Even when we come to something like gold, where refining is relatively simple and where all gold by law has to go through a single buyer, there is still a problem at the extreme end of the process. Fidelity is not yet accepted as a producer and certifier of bars of gold that can be sold as pure bullion. The standards are there; it is just a final licensing arrangement that is needed.

For some products, such as lithium, we will never export the actual metal. Lithium has to be exported as a salt, and if we ever managed to find large exploitable reserves of uranium that would be in the same category. But as lithium starts entering out exports again we are going to have to start working out how we can do the final processing into the tradable commodity in Zimbabwe, or at least set the investment climate so that producers will want to do the final processing in Zimbabwe.
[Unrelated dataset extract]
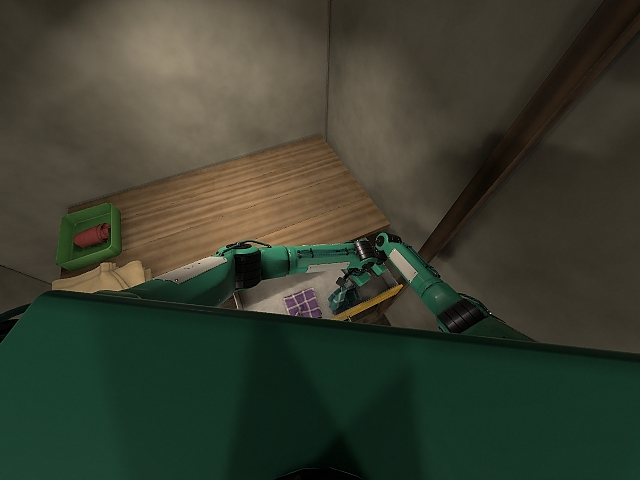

So the talk is not being wasted. But we need to move away from generalisations to the actual detailed specifics of what mineral processors and refiners will need. A good investment climate, and the required volumes of minerals to be processed, are just the start.

There will be things like guaranteed power supplies, at a cost that competes with South Africa so relying on imports from South Africa is not really helpful.
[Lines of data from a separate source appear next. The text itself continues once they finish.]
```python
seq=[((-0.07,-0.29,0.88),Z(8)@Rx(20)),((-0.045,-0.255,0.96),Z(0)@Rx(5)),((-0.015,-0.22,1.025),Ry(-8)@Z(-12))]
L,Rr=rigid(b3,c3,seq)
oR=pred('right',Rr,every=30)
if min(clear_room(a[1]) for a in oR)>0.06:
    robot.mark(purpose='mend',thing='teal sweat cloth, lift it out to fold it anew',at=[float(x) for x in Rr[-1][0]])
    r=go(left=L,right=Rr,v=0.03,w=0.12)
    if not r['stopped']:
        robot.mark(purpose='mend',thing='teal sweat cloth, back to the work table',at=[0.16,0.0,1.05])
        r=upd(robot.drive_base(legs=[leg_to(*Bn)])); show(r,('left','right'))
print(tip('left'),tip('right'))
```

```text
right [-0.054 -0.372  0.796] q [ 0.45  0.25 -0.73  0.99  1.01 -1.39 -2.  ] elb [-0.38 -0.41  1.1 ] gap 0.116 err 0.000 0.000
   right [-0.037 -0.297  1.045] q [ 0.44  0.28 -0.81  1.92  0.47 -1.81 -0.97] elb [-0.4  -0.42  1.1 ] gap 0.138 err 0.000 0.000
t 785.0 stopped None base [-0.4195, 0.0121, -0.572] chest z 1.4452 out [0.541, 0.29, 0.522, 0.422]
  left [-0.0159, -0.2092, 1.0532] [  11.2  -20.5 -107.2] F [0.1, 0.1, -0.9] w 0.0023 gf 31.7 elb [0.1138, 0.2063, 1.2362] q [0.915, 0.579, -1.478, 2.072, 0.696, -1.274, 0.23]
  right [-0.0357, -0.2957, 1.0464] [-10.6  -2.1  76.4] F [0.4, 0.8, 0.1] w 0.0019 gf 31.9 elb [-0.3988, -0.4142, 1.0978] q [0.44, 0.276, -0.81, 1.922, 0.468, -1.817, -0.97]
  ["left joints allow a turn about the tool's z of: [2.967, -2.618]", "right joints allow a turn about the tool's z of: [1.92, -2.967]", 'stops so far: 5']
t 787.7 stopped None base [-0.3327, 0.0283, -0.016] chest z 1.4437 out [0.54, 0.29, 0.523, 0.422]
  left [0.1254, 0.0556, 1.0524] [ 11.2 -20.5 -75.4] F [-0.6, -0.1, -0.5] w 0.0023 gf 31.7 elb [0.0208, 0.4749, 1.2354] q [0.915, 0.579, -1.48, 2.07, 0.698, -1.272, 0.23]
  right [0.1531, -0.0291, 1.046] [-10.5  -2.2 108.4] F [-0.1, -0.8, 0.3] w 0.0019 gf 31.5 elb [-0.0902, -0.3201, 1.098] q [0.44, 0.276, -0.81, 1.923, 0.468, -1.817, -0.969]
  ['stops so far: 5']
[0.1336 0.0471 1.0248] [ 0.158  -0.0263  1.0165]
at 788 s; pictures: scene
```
There is the need to build the required level and base of skilled manpower quickly, since expatriate workers are always high cost. One reason why mining can boom is that there are Zimbabwean mining engineers and mineworkers now who can do all that primary production, but when you move into the next stage the need for trained and experienced staff moves onto the agenda.

The development to meet these additional requirements have been included into Government planning, that is why the National Development Strategy involves so many aspects, because everything has to be included and be ready when needed. But planning works best when everything is listed and we need, as we move towards high-level beneficiation, that the potential investors have indeed listed all their requirements.